Mechanical engineering professors Abdel Bayoumi and Jeff Darabi are building the first micro-electro-mechanical systems (MEMS) research center in South Carolina. A new collaboration between Bayoumi, Darabi, and Daniel Knapp, director of the MUSC Proteomics Center, will use MEMS capabilities at USC to develop “lab on a chip” technologies for drug delivery and DNA analysis.

Two other mechanical engineering professors—Mike Sutton and Steve McNeill—have pioneered digital image correlation, a technique for measuring two- and three-dimensional surface strain fields. Sutton recently spent a sabbatical in CDBA in which he worked to apply the technique to biological materials.

Sarah Baxter
Sarah Baxter and Xiaodong Li, both mechanical engineering professors, are collaborating with researchers in CDBA in an effort to better characterize the properties of artificial tissues that could be used as clinical tissue replacements.

Another professor in mechanical engineering, Victor Giurgiutiu, is collaborating with chemical engineering faculty member Jon Bender to investigate ways to minimize encapsulation around implantable sensors in the body. Ultimately, their research could one day lead to development of sensors capable of monitoring whole organs.
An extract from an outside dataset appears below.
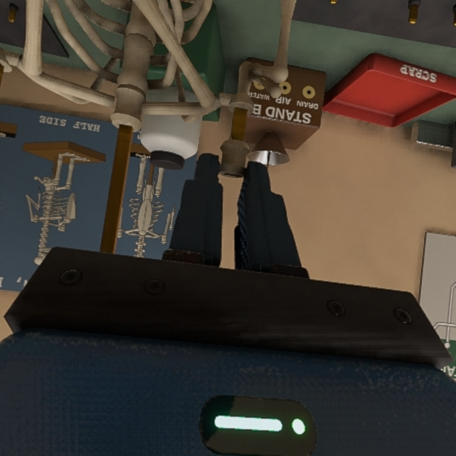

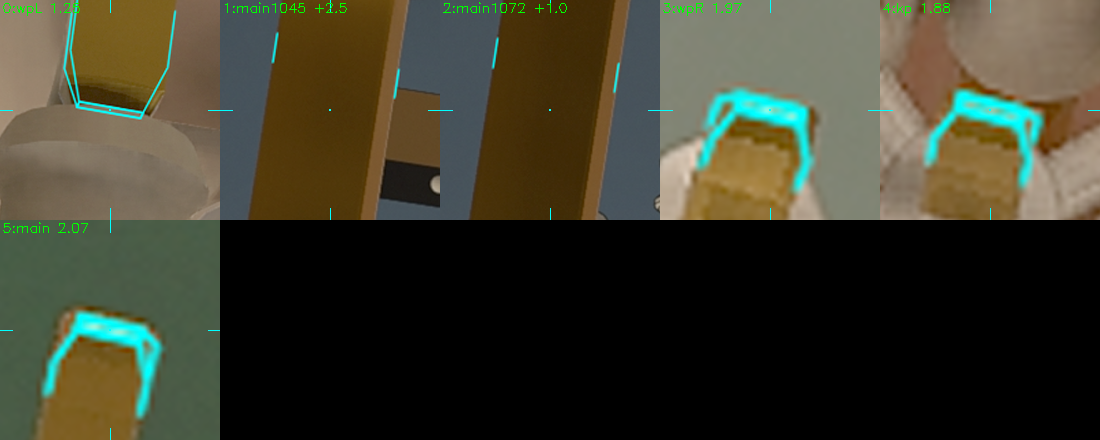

They are working with Harold Freidman in the School of Medicine’s Department of Surgery, and with Tom Borg, Wayne Carver, and Tom Yost in the Department of Cell and Developmental Biology and Anatomy (CDBA).

Hanif Chaudhry
Hanif Chaudhry, chair of the Department of Civil and Environmental Engineering, is collaborating with Jamal Moloo, a faculty member in the School of Medicine’s Department of Internal Medicine, to test a new procedure for heart catherization that measures the amount of blockage in an artery.

The traditional method is to measure pressure before an arterial blockage, then feed the catheter wire past the blockage to measure the pressure again. This method is potentially dangerous, but the technique Chaudhry and Moloo are testing eliminates the need for pushing the catheter wire past the blockage.

“We have used the procedure on three patients, and it is giving similar results as the traditional method. We’re just looking for more patient data now to validate the methodology,” Chaudhry said.


6/04


Ralph White, dean, USC College of Engineering and Information Technology


“We’re all recognizing that engineers can make substantive contributions in the field of medicine.”